What was interesting is not just how hair colour signalled a new phase; other changes seemed to be afoot too. Although researchers from the University of Tampa published research in 2018 that notes that men and women both viewed people with brunette hair as the most attractive, I dated much more regularly and with far more success as a blonde. I also encountered several men who professed to having ‘a thing’ for red-heads. Oh, the disappointment they felt when they realised that I was not in fact a genetic rarity.
Is there a link between hair colour and the way we see ourselves? Is it psychosomatic? Or do we unconsciously play up to stereotypes?
In a poll conducted via Garnier, it was revealed that 33pc of men said they were most likely to associate red-headed women as a short-term girlfriend compared to women with other colours. The survey also found that blonde hair was identified most with one-night stands (55pc). Black-haired women were considered the most self-sufficient and ambitious with 57pc of respondents identifying women with black hair as being the highest earners.
Bradshaw issues a practical caveat or two for those looking to change things up significantly when it comes to hair colour.
“As a blonde, 40pc of the blonde colour should be in your natural hair.

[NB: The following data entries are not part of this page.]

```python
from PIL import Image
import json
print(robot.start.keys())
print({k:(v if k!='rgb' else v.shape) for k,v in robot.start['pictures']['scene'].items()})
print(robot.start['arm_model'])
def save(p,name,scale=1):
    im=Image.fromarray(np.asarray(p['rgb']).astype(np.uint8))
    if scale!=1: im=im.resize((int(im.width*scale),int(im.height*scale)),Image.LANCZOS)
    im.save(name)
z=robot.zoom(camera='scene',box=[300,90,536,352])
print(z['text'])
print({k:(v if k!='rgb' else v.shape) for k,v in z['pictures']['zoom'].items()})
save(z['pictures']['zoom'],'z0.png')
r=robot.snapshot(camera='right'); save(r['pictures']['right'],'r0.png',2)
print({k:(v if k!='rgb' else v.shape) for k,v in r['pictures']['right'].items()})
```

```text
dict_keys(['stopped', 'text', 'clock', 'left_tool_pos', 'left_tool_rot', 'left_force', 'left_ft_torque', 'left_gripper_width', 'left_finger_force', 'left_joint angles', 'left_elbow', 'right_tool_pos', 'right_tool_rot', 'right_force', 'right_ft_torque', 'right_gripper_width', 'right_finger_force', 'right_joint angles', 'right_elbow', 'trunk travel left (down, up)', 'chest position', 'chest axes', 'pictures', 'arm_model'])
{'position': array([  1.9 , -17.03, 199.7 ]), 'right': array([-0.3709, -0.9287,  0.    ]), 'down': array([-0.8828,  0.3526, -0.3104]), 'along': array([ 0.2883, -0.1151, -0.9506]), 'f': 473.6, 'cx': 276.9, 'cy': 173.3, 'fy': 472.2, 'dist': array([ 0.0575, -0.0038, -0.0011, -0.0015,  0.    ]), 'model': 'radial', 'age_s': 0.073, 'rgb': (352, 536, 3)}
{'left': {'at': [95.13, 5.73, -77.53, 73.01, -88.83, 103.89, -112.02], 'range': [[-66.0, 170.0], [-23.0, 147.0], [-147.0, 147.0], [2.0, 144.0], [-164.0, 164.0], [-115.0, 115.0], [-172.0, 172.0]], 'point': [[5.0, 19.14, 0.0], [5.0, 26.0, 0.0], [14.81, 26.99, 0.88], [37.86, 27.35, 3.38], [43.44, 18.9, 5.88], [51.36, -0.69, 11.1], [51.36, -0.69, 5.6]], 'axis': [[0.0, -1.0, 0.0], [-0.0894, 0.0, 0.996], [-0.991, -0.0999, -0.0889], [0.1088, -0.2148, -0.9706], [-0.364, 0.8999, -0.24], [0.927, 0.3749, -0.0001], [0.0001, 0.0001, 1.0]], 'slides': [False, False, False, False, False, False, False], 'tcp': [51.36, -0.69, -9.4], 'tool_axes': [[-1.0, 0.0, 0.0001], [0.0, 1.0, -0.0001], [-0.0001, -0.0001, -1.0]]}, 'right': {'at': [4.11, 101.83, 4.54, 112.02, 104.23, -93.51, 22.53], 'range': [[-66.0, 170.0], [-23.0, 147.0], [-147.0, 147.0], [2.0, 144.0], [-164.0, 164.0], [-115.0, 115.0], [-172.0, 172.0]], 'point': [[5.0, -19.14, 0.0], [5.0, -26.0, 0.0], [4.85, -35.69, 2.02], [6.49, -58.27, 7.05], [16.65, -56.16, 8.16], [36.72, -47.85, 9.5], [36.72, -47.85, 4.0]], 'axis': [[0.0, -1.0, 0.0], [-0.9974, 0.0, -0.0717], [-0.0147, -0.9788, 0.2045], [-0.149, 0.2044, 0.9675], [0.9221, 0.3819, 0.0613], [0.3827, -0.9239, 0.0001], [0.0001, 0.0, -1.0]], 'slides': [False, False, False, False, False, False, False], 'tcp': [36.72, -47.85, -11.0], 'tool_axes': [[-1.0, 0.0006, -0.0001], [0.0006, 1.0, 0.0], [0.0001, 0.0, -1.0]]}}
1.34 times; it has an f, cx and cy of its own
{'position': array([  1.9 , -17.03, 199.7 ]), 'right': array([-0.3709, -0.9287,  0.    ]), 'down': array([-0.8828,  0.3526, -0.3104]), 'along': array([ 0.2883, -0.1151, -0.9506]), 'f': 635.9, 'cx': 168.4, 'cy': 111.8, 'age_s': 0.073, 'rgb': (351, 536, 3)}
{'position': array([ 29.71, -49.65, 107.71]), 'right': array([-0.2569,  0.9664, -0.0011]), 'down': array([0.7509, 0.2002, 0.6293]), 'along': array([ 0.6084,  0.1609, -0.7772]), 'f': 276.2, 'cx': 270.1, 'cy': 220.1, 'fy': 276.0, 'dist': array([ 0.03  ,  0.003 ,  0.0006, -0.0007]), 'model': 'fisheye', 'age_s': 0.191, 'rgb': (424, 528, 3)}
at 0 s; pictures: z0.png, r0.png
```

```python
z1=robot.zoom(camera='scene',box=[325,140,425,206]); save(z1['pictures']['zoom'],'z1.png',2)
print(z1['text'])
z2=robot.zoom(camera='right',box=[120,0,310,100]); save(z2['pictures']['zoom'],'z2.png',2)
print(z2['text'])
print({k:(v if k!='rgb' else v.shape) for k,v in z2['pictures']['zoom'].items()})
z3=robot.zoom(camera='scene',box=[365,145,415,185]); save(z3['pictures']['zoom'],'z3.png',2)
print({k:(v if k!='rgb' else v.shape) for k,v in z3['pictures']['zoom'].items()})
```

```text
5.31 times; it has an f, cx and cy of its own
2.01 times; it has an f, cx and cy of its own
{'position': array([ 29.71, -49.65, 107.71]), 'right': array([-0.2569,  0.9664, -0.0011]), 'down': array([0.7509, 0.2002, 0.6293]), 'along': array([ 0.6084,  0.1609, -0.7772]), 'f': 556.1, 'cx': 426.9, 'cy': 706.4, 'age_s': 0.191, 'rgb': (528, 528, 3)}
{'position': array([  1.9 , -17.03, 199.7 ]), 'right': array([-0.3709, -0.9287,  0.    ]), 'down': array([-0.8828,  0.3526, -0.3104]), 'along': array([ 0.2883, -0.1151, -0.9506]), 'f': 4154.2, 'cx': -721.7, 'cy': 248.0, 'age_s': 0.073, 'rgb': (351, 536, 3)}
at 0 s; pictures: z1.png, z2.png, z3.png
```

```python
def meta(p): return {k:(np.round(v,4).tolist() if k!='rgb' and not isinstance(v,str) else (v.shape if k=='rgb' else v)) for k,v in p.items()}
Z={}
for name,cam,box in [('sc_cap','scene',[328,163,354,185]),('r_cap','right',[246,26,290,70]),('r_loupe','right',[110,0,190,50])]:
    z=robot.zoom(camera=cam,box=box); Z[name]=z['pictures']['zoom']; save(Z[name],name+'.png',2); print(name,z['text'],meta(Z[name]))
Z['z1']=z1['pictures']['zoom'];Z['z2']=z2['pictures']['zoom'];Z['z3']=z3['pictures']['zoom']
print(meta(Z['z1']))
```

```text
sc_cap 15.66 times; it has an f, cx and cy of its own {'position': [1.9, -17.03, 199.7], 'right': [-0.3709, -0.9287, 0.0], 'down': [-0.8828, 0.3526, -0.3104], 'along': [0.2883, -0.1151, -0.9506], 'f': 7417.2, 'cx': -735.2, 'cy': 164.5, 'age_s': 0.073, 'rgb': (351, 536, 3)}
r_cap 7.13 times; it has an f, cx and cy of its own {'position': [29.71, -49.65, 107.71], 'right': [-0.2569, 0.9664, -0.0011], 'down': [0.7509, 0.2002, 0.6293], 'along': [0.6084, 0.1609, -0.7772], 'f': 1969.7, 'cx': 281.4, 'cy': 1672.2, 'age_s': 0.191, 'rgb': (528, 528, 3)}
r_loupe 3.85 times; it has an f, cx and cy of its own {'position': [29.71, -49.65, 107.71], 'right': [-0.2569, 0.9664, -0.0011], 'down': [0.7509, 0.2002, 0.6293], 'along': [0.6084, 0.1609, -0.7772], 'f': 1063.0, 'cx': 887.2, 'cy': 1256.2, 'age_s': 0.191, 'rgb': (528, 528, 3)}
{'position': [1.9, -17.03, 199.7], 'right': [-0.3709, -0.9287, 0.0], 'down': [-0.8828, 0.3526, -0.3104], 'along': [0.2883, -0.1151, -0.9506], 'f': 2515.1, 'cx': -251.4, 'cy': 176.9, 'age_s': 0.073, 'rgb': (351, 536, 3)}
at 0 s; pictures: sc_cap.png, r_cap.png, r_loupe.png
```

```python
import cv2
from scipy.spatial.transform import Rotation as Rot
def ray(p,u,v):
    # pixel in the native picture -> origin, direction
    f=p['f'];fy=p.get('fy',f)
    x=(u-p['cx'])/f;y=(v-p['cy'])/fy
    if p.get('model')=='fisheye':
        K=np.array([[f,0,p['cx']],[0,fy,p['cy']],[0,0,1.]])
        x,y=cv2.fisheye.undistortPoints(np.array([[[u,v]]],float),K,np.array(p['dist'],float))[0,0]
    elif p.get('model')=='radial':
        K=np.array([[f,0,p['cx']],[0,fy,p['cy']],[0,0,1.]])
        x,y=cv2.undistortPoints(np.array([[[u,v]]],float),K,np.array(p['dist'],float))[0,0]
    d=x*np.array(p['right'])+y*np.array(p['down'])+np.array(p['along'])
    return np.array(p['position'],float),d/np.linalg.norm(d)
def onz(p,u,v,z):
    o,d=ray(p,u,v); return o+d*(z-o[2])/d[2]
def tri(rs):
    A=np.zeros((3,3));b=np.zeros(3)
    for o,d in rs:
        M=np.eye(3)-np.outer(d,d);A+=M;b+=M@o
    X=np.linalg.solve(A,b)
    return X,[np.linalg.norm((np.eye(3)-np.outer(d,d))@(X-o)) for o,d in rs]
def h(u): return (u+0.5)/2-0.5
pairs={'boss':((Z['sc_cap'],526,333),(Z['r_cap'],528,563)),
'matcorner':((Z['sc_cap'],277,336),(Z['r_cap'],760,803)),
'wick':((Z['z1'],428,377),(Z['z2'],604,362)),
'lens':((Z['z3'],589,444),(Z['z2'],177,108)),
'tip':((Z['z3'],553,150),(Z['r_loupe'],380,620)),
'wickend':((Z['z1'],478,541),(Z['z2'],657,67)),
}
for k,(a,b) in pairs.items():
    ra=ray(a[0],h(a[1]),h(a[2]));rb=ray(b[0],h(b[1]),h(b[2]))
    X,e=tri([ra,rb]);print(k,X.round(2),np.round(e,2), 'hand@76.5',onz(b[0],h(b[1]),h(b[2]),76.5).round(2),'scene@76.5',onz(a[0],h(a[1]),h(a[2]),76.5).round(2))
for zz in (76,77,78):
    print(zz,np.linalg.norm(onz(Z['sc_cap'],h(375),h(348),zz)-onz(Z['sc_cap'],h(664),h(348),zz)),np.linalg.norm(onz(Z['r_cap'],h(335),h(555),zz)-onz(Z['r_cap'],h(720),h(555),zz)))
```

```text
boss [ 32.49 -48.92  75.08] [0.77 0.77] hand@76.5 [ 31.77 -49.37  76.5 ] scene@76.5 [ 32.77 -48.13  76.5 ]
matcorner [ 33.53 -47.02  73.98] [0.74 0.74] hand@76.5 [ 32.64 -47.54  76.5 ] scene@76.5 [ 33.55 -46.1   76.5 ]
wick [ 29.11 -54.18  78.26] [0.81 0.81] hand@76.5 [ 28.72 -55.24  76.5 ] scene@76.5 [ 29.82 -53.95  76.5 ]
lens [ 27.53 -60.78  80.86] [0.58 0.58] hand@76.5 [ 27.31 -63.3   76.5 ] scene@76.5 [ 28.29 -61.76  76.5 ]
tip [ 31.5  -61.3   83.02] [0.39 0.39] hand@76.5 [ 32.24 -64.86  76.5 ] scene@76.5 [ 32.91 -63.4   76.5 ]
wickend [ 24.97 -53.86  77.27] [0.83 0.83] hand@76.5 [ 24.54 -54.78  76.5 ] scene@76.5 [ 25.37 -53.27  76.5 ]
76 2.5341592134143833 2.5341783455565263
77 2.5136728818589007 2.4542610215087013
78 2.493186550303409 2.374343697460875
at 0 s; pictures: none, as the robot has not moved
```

If you’re going to do it, go to a reputable salon and get it done right. The potential for disaster is too great. Less is more when it comes to colour. I can’t say it enough.”
Moving from blonde to copper red is also no small deal, and due consideration should be taken. “Not only is an entire image overhaul needed, because make-up and clothes often clash after a drastic colour change, but going back to blonde from red is hard because of all the coppery warmth,” notes Bradshaw. “That said, many women do it for the short-term, for a couple of months, get it out of their system, and then go back to blonde.”